Lawrence: O que inspirou Vancouver a sediar o próximo C40 oficina?

Vancouver: Vancouver é uma cidade pequena em termos de população, mas sentimos que estamos tomando medidas progressivas que podem ajudar outras cidades ao redor do mundo. Estamos ansiosos para mostrar o que conseguimos através da implementação de nosso Estratégia de energia do bairro. Também queremos nos encontrar cara a cara com C40 membros da rede tenham discussões muito mais dinâmicas sobre os desafios e soluções de energia do distrito.

Lawrence: Sua cidade demonstra forte liderança na implementação de soluções energéticas distritais. Que experiências importantes você gostaria de compartilhar com outras cidades?

Vancouver: Estamos nisso há cerca de 10 anos e aprendemos muito sobre o desenvolvimento de modelos de negócios, envolvimento com a comunidade de negócios e serviços públicos, aquisição de serviços, compreensão do papel da tecnologia e onde ela se encaixa no processo de tomada de decisão, atendendo aos requisitos de conexão e questões políticas relacionadas, e o que não deve ser muito distraído ao tentar desenvolver um programa distrital de energia. Uma das coisas que aprendemos no desenvolvimento da estratégia de energia do distrito é a importância de utilizar sistemas legados, mesmo que a princípio pareça assustador porque a cidade não possui ou administra esses sistemas.

Esperamos que parte do nosso aprendizado possa ajudar outras cidades a superar obstáculos comuns. Tenho certeza de que nosso próprio programa poderia ter ido mais longe, mais rápido, em rede com outras cidades, como fazemos agora por meio de C40.

Lawrence: No momento, quais são as principais ambições e metas para o trabalho de energia do seu distrito?

Vancouver: Nossas cidade mais verde 2020 O Plano de Ação identificou alvos específicos para a nossa estratégia distrital de energia; ou seja, 120,000 toneladas de reduções de emissões de CO2 por ano até 2020. Estamos a caminho de atingir essa meta por meio da conversão de baixo carbono de alguns de nossos sistemas legados e do desenvolvimento de novos sistemas distritais de energia.

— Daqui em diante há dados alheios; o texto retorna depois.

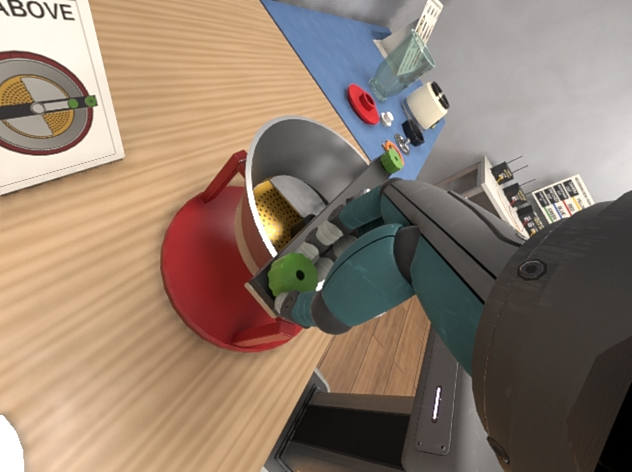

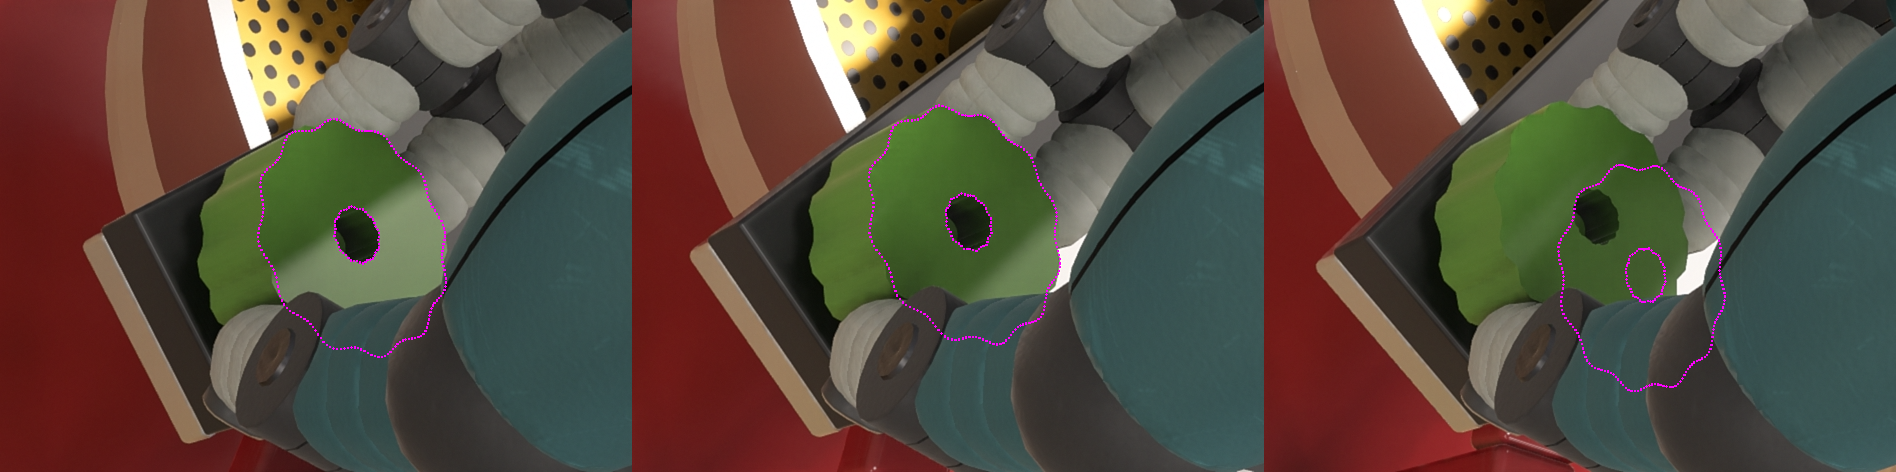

Lawrence: Quais outras cidades o inspiraram em seu pensamento sobre energia distrital?

Vancouver: Muitas cidades nos inspiraram. Copenhague e Estocolmo mostraram que você pode começar com um pequeno sistema e, com o tempo, pode se transformar em algo transformador que oferece benefícios ambientais substanciais. Se não fosse pela generosidade de Oslo em compartilhar muito sobre sua tecnologia de recuperação de calor de esgoto, não teríamos confiança para proceder aqui com uma abordagem semelhante. Depois, há outros, como Londres, que estão em um estágio semelhante ao nosso, mas estão assumindo um papel ativo de liderança na tentativa de definir oportunidades energéticas distritais e facilitar sua implementação. Seu exercício de mapeamento de calor foi uma verdadeira revelação para nós e nos levou a fazer nossa própria versão. Também temos mais exemplos locais, como St. Paul, Seattle, Toronto e Markham, que realmente trouxeram tudo para nós em termos de ambientes de negócios semelhantes, regimes regulatórios, ambientes de preços de energia e modelos que podemos adaptar com uma alta probabilidade de sucesso .

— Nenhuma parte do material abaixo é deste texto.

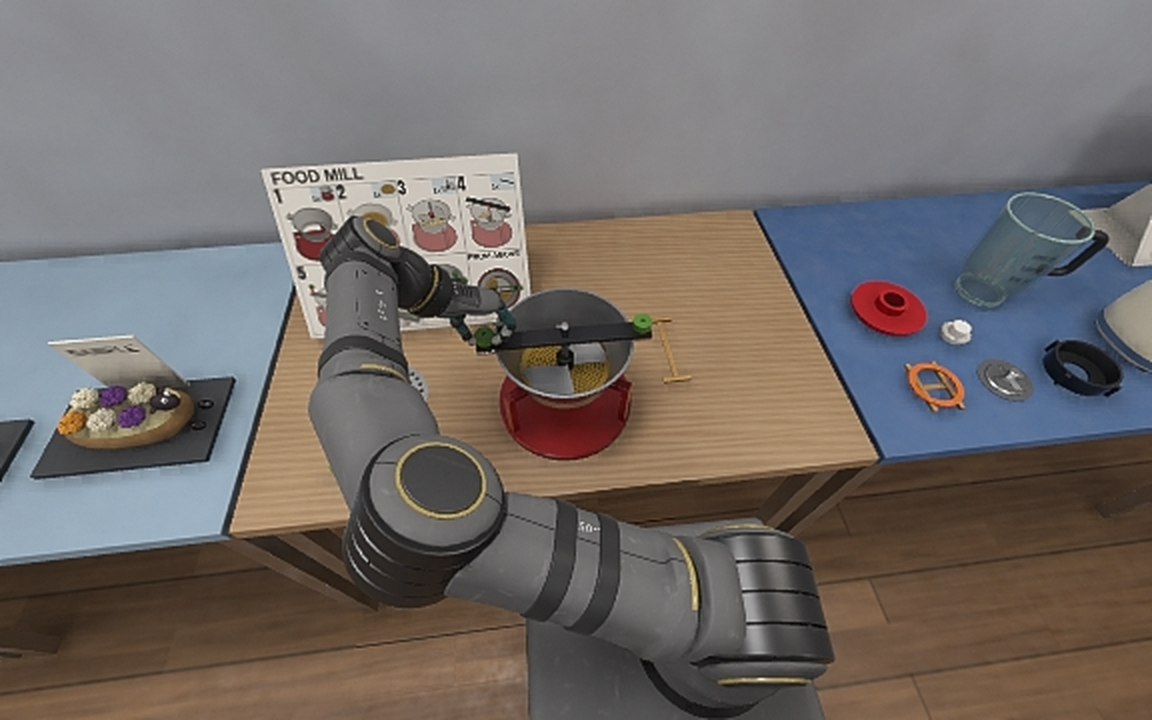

A abordagem escandinava em larga escala é um exemplo impressionante dessa mentalidade integrada de recuperação de recursos – observando como todos os fluxos de energia e resíduos interagem e criam oportunidades para a recuperação de energia. Este é o modelo que podemos aspirar a replicar. Cada cidade tem seu próprio contexto e motivadores, mas sempre há algo para aprender com a experiência de outra cidade.

Para ler o estudo de caso da Neighborhood Energy Strategy de Vancouver, clique Aqui. 

Brian Crowe é o Diretor de Água, Esgotos e Energia do Distrito e Chris Baber é o Gerente de Energia do Bairro da Cidade de Vancouver.